DNS Management using bind9

This lab will cover the basics of DNS management using the open-source package bind9. You will need to work in pairs for this lab. Make sure that all machines are on the Syslab "orange" network.

Requirements:

Goals

The following goals should be understood when you have finished this lab:

Setup

The first thing we need to do is to setup the two computers we will be using for our lab excercise. Both computers should be on the "orange" 153.106.116.0/23 network. Boot one machine into Linux on a USB key. Boot the other machine into Windows. Make a note of your two machines' IP addresses - we will use them throughout the lab. Verify that the machines can ping each other before continuing.

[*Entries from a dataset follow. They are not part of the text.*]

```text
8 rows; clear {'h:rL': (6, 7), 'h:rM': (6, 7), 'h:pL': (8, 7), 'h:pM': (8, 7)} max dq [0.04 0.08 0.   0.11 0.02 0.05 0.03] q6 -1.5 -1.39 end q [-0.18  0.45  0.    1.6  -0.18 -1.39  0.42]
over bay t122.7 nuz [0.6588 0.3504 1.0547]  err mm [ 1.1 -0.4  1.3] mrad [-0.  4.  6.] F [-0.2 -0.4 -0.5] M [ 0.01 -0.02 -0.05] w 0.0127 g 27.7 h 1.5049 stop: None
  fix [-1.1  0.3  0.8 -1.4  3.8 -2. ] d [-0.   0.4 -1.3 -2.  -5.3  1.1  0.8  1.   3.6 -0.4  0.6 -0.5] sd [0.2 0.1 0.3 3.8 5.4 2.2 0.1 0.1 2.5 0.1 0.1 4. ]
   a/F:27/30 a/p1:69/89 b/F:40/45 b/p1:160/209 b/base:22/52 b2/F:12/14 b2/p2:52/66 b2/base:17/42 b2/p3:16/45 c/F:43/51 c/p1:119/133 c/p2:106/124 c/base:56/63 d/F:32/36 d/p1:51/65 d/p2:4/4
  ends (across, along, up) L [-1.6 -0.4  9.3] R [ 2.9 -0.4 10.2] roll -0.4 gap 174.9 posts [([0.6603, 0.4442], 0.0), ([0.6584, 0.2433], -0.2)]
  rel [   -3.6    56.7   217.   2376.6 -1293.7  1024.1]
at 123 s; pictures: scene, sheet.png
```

Question 1: What is your Linux machine's IP address? What is your Windows machine's IP address?


Lab procedures

Step 1 - Installing the bind9 DNS server

Linux machine: Elevate your priveleges to root. You will be working as root for this lab. Bind9 is a package that exists in the default Ubuntu repositories, so we will be installing it via apt-get.

(root) apt-get install bind9

Once bind is installed, browse around the configuration files in the /etc/bind/ directory. We will mostly be working with the named.conf.local file in this lab.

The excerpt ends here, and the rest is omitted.